Po protect the public, the Organisme d’autoréglementation du courtage immobilier du Québec (OACIQ) is mandated to enforce the law on real estate brokerage. If the number of requests for assistance remained equivalent in 2019 and 2020 (around 2,400), it jumped by 20% in 2021. It is impossible for the moment to know how many of them will lead to investigations.
In the overheating market, a buyer who requested anonymity reported having been informed by the listing broker of active offers on a house before submitting her promise to purchase. “An hour and a half before the bids were presented, the broker called us to tell us how much to put in to win the auction. We knew the price and conditions of other buyers. ” A broker from another agency would have done the same in previous weeks. The gesture is illegal, according to the OACIQ.
Could this practice, which is difficult to prove, be linked to dual representation, when the broker represents both the seller and the buyer? This situation allows him to claim 100% of the commission. “Of course, there is a risk in finding yourself a buyer and a seller at the same time. You have to be very careful to avoid conflicts of interest, ”explains Roch St-Jacques, vice-president of the board of the Outaouais real estate chamber.
Hélène Lauzier, broker for 40 years in the Quebec City region, does not believe in abolishing double representation. Caroline Champagne, Vice-President, Supervision, at the OACIQ, reports that some provinces prohibit it, but not Quebec. “Brokers have an ethical obligation not to place themselves in a conflict of interest.”
At least two brokers who have confided in the Co-ops with the information also raise doubts about transactions concluded before a properly planned visit to the property. “The doubts are greater when the buyer is represented by the same broker as the seller, and it is even more frustrating when we know that our buyer would have offered more than the price obtained”, raises a broker.
Protection of the public
While many consider it unnecessary to tighten the mesh of the net surrounding the practice of brokers, the OACIQ nonetheless quickly organized a one-hour training course to remind people of the rules in a boiling market. All brokers were required to attend by June 15, otherwise their license would be revoked. At the same time, the Minister of Finance, Éric Girard, launched until September a consultation on the practices of brokers in times of overheating.

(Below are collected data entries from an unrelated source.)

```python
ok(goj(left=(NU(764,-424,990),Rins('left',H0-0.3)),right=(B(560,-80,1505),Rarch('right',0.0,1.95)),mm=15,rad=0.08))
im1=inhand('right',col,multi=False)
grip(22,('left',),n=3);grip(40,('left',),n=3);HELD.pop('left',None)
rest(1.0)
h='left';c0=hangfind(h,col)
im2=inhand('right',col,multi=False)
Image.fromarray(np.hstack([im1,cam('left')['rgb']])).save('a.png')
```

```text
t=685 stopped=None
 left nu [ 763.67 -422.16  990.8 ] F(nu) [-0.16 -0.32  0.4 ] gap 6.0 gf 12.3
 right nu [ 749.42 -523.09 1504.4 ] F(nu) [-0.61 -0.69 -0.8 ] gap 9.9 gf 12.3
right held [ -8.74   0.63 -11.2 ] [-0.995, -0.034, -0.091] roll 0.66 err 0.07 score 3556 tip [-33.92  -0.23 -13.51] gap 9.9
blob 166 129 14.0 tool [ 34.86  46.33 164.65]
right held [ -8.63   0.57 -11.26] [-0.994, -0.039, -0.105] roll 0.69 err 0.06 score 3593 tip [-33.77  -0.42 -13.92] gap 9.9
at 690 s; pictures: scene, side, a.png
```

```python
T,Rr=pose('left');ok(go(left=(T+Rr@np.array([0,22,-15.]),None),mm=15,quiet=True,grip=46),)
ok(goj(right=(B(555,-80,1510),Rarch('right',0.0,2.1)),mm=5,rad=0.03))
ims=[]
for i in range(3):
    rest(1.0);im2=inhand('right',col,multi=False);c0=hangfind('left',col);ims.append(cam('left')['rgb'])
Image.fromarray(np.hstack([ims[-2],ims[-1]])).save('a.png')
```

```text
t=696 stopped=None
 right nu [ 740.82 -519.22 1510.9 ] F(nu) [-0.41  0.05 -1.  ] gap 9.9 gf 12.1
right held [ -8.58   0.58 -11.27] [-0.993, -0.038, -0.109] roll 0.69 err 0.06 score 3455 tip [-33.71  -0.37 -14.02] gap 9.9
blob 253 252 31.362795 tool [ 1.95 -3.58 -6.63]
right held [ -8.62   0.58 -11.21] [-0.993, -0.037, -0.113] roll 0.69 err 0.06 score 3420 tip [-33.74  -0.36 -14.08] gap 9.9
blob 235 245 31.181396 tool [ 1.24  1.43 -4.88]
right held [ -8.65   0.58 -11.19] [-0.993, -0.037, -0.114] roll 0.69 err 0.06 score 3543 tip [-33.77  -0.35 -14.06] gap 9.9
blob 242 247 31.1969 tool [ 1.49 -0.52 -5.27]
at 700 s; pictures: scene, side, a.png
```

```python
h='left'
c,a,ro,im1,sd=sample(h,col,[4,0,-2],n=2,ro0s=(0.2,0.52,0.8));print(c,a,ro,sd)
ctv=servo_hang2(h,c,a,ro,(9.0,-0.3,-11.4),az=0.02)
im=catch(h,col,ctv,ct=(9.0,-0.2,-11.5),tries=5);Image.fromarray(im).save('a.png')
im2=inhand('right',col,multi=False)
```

“It’s quite exceptional that we require training so quickly. It was designed in a spirit of protection of the public to recall good practices and better equip brokers ”, summarizes Caroline Champagne.
Philippe *, a broker active in Montérégie and in the Montreal region, assures us that “all kinds of ways of doing things have been installed” and that “snoros” are finding ways to push back the limits of the law. For the moment, he has not felt the effect of the training in the middle.
“We often have tours that last 20 minutes. When you buy a house at $ 750,000 without an inspection, 20 minutes is not a lot, ”he laments.
Deliberately too low
He also denounces that some brokers deliberately display houses at prices that are too low to stimulate multiple offers. Many buyers will submit a promise to purchase for a house that they would not have visited if the posted price had been fair.